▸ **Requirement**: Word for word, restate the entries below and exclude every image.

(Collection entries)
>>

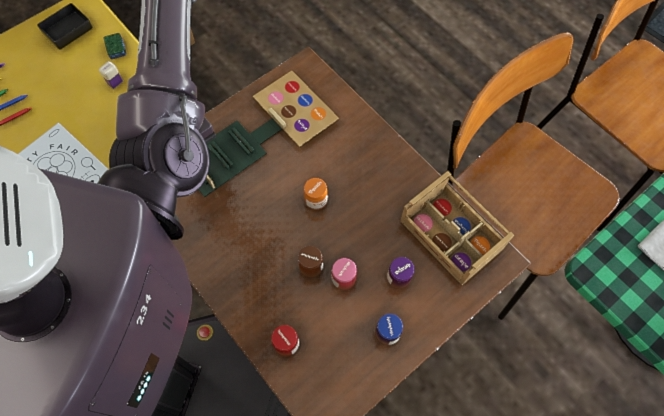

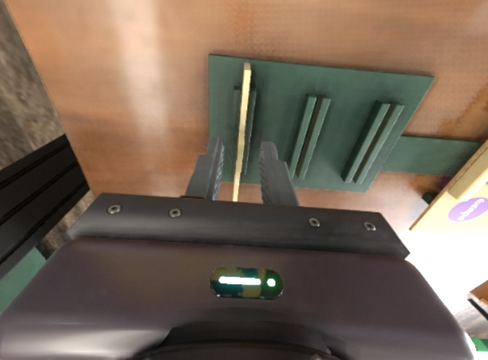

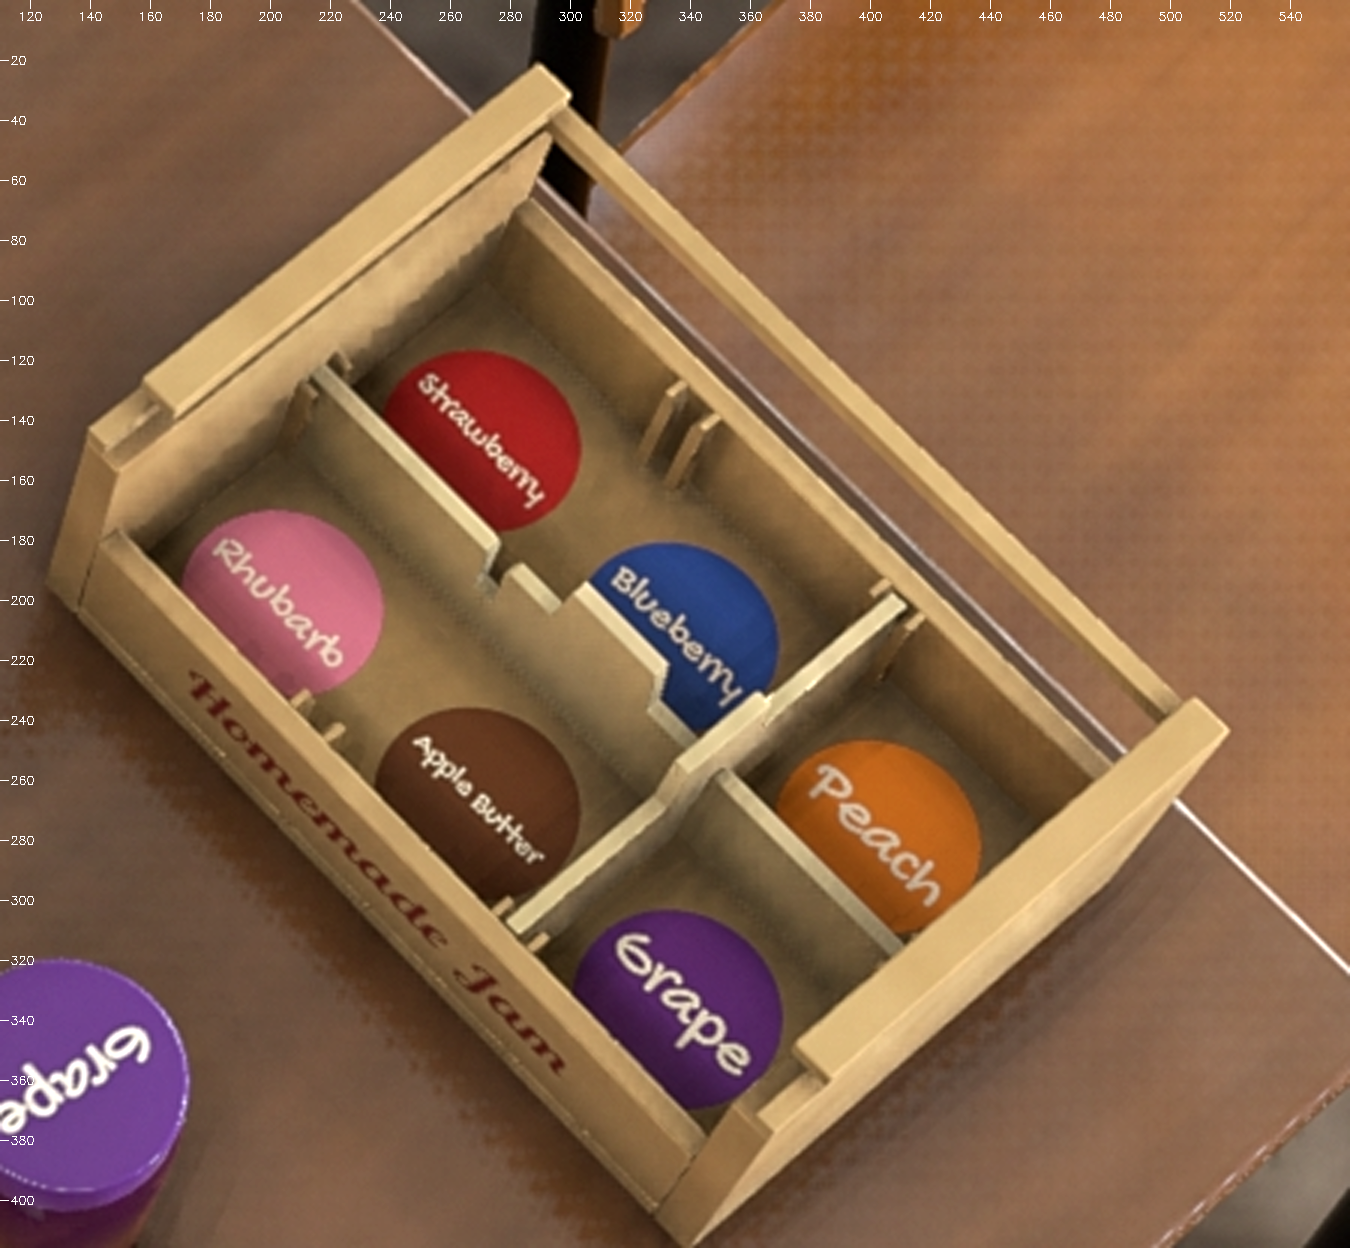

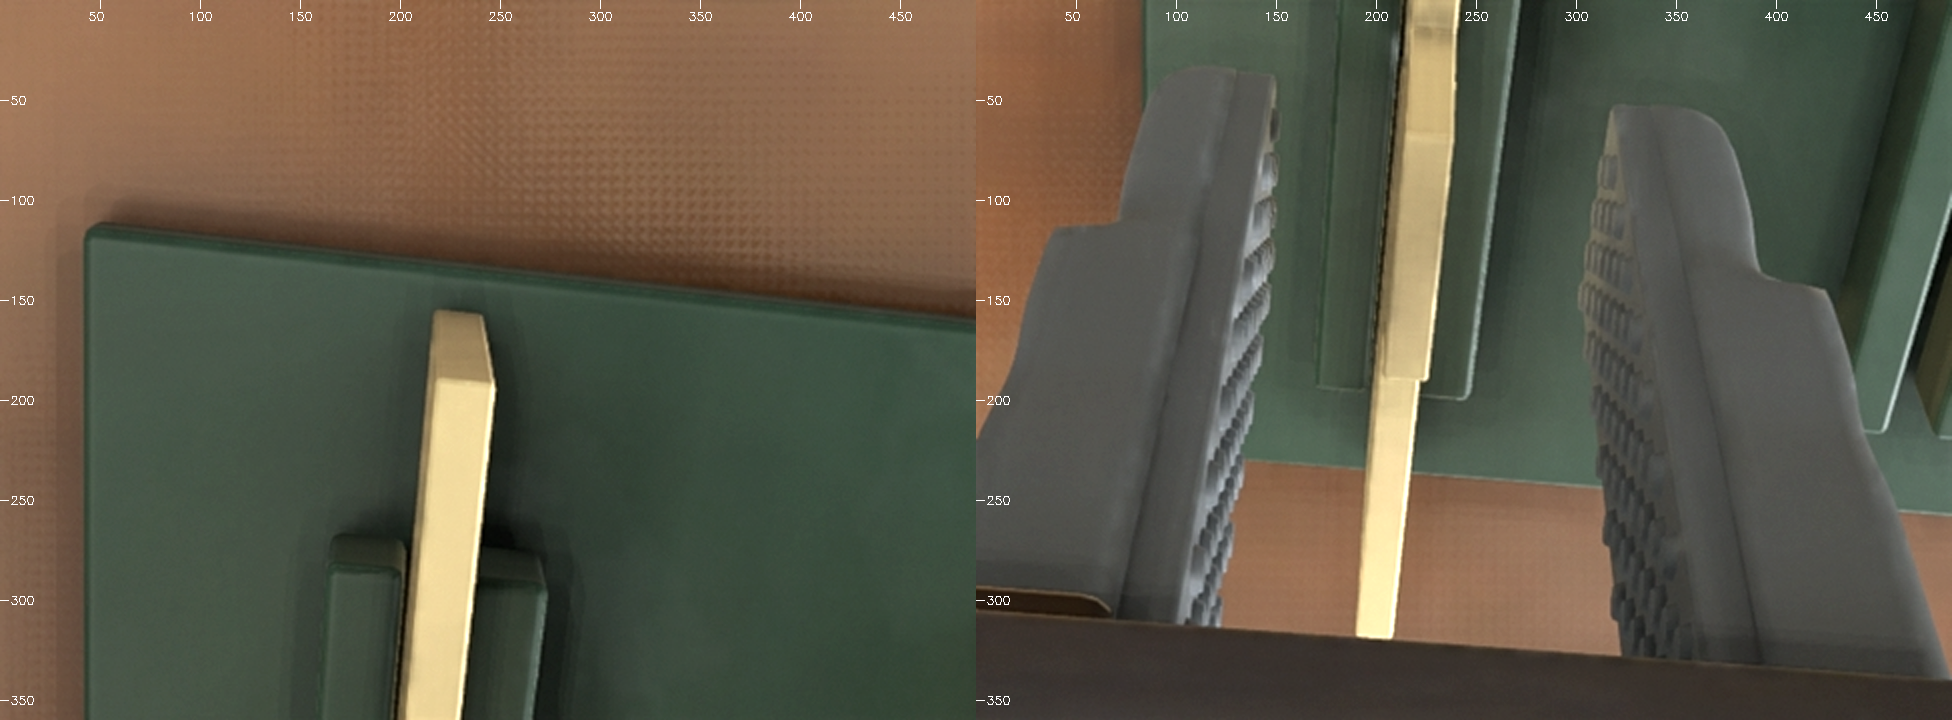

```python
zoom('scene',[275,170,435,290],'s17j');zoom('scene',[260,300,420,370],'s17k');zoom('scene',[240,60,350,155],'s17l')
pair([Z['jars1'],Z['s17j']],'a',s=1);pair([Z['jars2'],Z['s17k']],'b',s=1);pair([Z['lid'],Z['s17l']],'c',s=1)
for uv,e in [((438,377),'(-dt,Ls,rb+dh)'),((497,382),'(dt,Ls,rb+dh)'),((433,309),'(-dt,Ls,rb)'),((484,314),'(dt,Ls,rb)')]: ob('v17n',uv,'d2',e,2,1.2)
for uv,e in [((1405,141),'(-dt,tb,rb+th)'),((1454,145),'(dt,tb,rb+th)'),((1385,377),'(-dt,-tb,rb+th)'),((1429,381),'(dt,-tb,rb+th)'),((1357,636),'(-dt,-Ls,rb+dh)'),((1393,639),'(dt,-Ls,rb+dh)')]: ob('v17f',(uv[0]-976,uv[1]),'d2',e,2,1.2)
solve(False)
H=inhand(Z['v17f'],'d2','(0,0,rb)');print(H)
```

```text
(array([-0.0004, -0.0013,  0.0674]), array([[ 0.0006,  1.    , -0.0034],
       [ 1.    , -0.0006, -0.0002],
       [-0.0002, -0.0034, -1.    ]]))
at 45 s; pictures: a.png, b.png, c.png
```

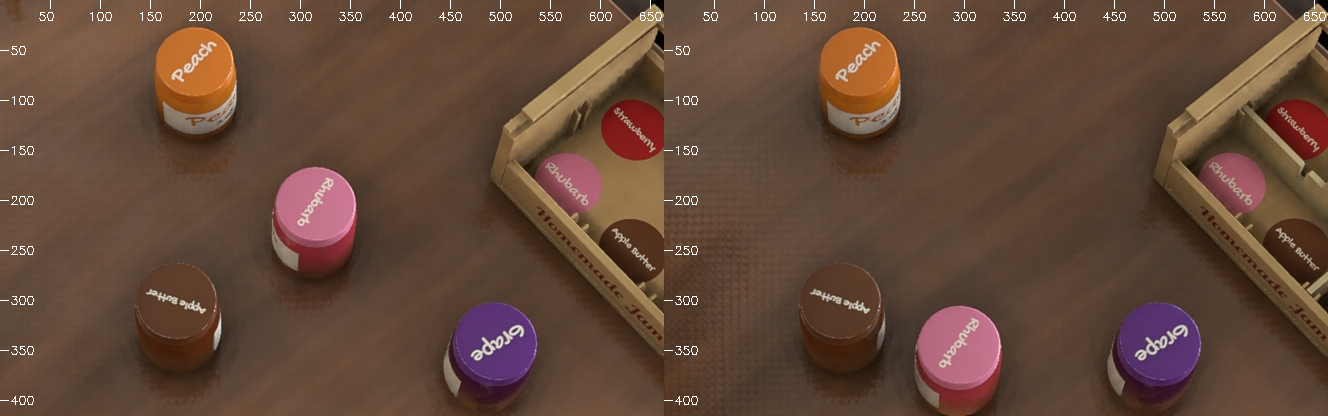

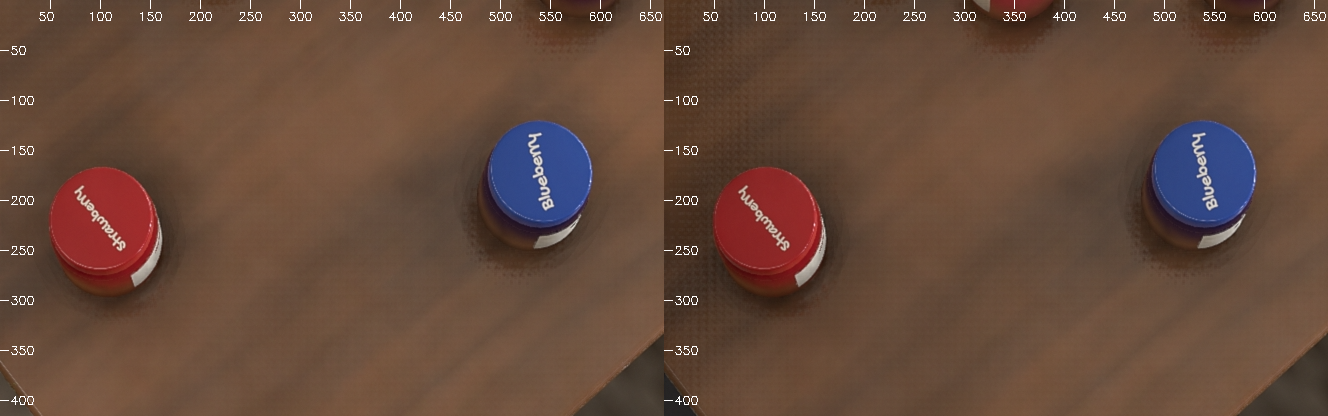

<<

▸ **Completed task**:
```python
zoom('scene',[275,170,435,290],'s17j');zoom('scene',[260,300,420,370],'s17k');zoom('scene',[240,60,350,155],'s17l')
pair([Z['jars1'],Z['s17j']],'a',s=1);pair([Z['jars2'],Z['s17k']],'b',s=1);pair([Z['lid'],Z['s17l']],'c',s=1)
for uv,e in [((438,377),'(-dt,Ls,rb+dh)'),((497,382),'(dt,Ls,rb+dh)'),((433,309),'(-dt,Ls,rb)'),((484,314),'(dt,Ls,rb)')]: ob('v17n',uv,'d2',e,2,1.2)
for uv,e in [((1405,141),'(-dt,tb,rb+th)'),((1454,145),'(dt,tb,rb+th)'),((1385,377),'(-dt,-tb,rb+th)'),((1429,381),'(dt,-tb,rb+th)'),((1357,636),'(-dt,-Ls,rb+dh)'),((1393,639),'(dt,-Ls,rb+dh)')]: ob('v17f',(uv[0]-976,uv[1]),'d2',e,2,1.2)
solve(False)
H=inhand(Z['v17f'],'d2','(0,0,rb)');print(H)
```

```text
(array([-0.0004, -0.0013,  0.0674]), array([[ 0.0006,  1.    , -0.0034],
       [ 1.    , -0.0006, -0.0002],
       [-0.0002, -0.0034, -1.    ]]))
at 45 s; pictures: a.png, b.png, c.png
```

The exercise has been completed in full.